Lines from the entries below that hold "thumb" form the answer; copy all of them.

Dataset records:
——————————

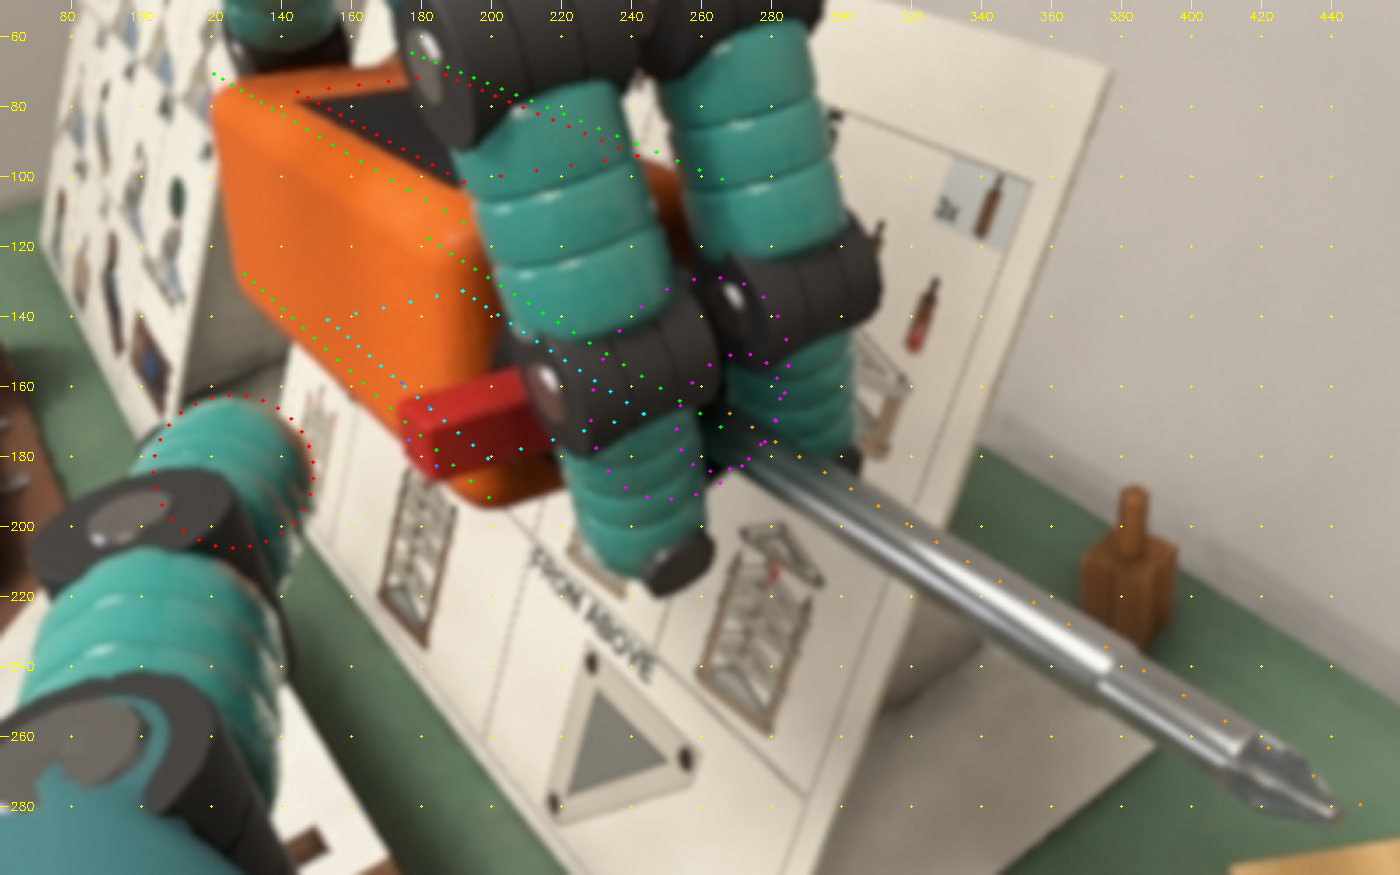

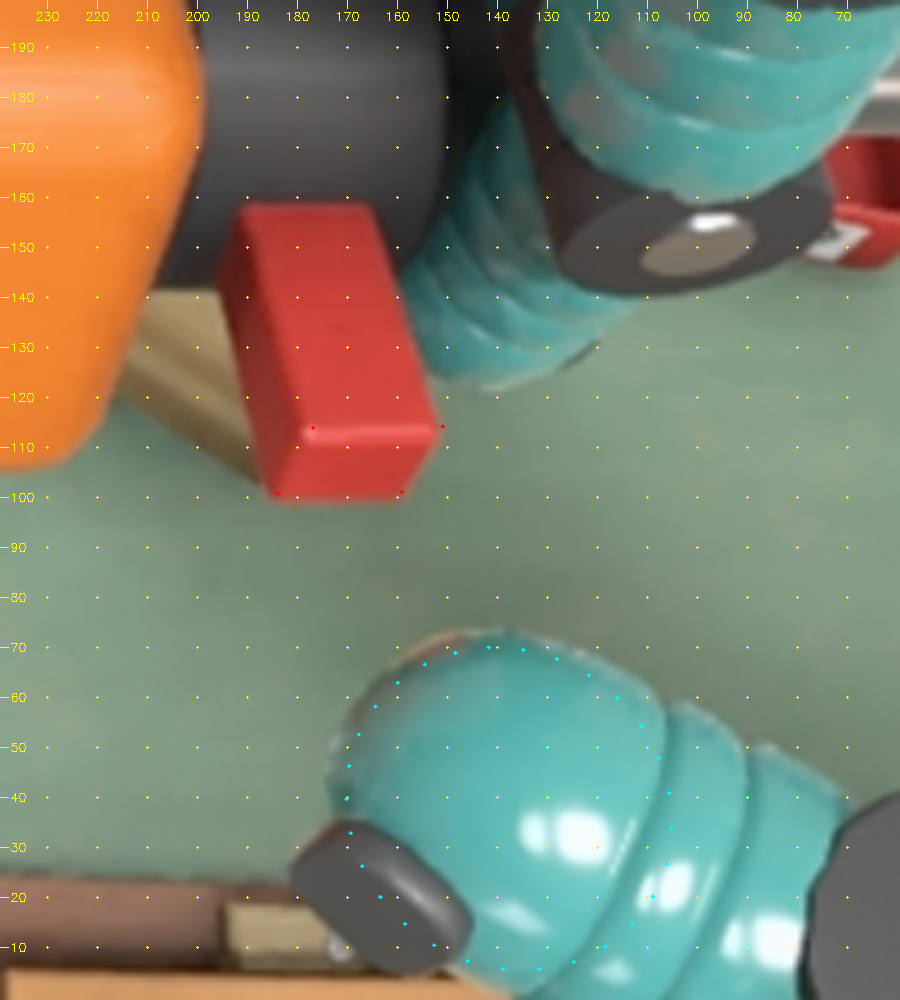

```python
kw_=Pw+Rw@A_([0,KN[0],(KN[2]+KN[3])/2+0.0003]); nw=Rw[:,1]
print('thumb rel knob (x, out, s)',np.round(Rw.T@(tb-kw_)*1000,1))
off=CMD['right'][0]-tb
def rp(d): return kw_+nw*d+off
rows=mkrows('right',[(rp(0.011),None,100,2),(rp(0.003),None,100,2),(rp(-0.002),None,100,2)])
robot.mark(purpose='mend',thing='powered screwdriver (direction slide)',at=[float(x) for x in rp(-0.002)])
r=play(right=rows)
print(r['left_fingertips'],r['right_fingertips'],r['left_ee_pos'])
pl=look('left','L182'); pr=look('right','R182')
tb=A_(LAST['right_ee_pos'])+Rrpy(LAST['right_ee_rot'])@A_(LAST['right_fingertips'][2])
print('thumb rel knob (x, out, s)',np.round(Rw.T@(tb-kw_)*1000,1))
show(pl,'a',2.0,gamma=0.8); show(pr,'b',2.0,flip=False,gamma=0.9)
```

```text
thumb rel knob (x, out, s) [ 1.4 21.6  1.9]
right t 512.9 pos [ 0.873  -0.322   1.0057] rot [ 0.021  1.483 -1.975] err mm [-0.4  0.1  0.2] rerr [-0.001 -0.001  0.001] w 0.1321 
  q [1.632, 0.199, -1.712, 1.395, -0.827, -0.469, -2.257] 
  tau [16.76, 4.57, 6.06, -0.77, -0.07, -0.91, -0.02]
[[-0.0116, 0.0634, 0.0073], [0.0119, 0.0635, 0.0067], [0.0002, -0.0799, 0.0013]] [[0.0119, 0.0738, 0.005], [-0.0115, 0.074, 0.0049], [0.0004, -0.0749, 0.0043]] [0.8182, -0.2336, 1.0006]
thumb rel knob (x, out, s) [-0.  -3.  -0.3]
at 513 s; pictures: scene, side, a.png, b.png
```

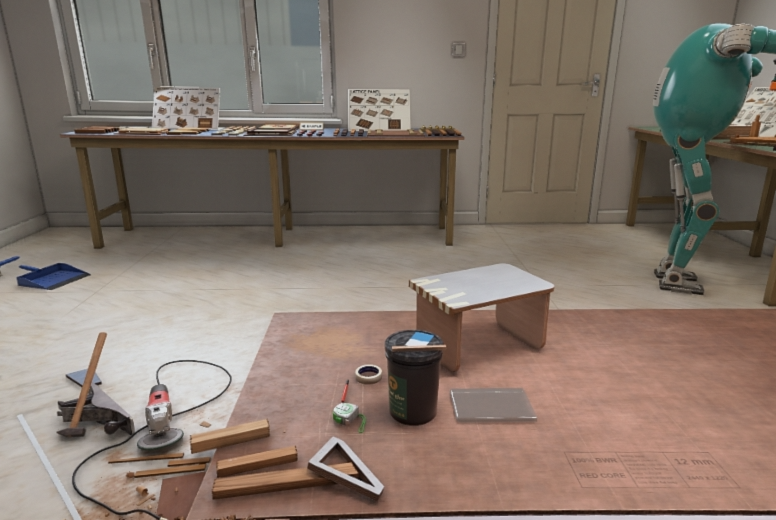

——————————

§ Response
print('thumb rel knob (x, out, s)',np.round(Rw.T@(tb-kw_)*1000,1))
print('thumb rel knob (x, out, s)',np.round(Rw.T@(tb-kw_)*1000,1))
thumb rel knob (x, out, s) [ 1.4 21.6  1.9]
thumb rel knob (x, out, s) [-0.  -3.  -0.3]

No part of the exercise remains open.